Exploitation of Secondary Metabolites by Animals: A Response to Homeostatic Challenges
Document Type
Article
Publication Date
9-1-2009
DOI
http://dx.doi.org/10.1093/icb/icp046
Abstract
We propose that the exploitation of the bioactive properties of secondary metabolites (SMs) by animals can provide a “treatment” against various challenges that perturb homeostasis in animals. The unified theoretical framework for the exploitation of SMs by animals is based on a synthesis of research from a wide range of fields and although it is focused on providing generalized predictions for herbivores that exploit SMs of plants, predictions can be applied to understand the exploitation of SMs by many animals. In this review, we argue that the probability of SM exploitation is determined by the relative difference between the cost of a homeostatic challenge and the toxicity of the SM and we provide various predictions that can be made when considering behavior under a homeostatic perspective. The notion that animals experience and respond to costly challenges by exploiting therapeutic SMs provides a relatively novel perspective to explain foraging behavior in herbivores, specifically, and behavior of animals in general. We provide evidence that animals can exploit the biological activity of SMs to mitigate the costs of infection by parasites, enhance reproduction, moderate thermoregulation, avoid predation, and increase alertness. We stress that a better understanding of animal behavior requires that ecologists look beyond their biases that SMs elicit punishment and consider a broader view of avoidance or selection of SMs relative to the homeostatic state.

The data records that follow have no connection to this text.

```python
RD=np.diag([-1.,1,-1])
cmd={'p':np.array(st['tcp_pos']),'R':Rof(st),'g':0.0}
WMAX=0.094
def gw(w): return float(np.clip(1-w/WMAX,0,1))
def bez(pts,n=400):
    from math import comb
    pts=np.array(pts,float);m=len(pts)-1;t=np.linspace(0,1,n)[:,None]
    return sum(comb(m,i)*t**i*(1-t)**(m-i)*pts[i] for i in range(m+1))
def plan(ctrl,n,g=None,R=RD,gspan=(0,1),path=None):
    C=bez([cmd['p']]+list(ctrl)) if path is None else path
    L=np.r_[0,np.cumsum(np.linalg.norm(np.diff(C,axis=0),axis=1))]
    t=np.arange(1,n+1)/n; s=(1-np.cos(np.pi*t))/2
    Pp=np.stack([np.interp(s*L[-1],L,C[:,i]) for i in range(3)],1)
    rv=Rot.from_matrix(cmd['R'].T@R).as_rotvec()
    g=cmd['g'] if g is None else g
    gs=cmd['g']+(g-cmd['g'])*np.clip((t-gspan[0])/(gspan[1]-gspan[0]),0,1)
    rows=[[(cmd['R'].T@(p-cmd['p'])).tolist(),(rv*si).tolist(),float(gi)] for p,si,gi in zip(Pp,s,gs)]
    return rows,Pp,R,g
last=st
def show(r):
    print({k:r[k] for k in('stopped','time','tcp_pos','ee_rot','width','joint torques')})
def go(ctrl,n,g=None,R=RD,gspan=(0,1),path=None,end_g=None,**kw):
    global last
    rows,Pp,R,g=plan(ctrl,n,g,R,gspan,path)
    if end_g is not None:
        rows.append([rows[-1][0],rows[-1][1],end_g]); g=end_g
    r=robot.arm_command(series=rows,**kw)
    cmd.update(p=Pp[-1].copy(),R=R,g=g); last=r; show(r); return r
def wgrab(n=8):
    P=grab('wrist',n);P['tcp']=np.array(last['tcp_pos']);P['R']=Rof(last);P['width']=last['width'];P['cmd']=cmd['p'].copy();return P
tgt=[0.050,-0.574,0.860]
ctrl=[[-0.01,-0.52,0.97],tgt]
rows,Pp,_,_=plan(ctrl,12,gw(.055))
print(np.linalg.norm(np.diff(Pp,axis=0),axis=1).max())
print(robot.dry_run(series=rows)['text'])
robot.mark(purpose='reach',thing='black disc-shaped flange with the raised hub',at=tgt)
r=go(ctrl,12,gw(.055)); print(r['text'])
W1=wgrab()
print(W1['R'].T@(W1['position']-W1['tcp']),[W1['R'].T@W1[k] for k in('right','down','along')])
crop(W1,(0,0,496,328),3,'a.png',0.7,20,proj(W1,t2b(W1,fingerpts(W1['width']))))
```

Finally, we explain how understanding exploitation of SMs by animals could be applied to advance practices of animal management and lead to discovery of new drugs.
Publication Information
Forbey, Jennifer S.; Harvey, Alan L.; Huffman, Michael A.; Provenza, Fred D.; Sullivan, Roger; and Tasdemir, Deniz. (2009). "Exploitation of Secondary Metabolites by Animals: A Response to Homeostatic Challenges". Integrative & Comparative Biology, 49(3), 314-328.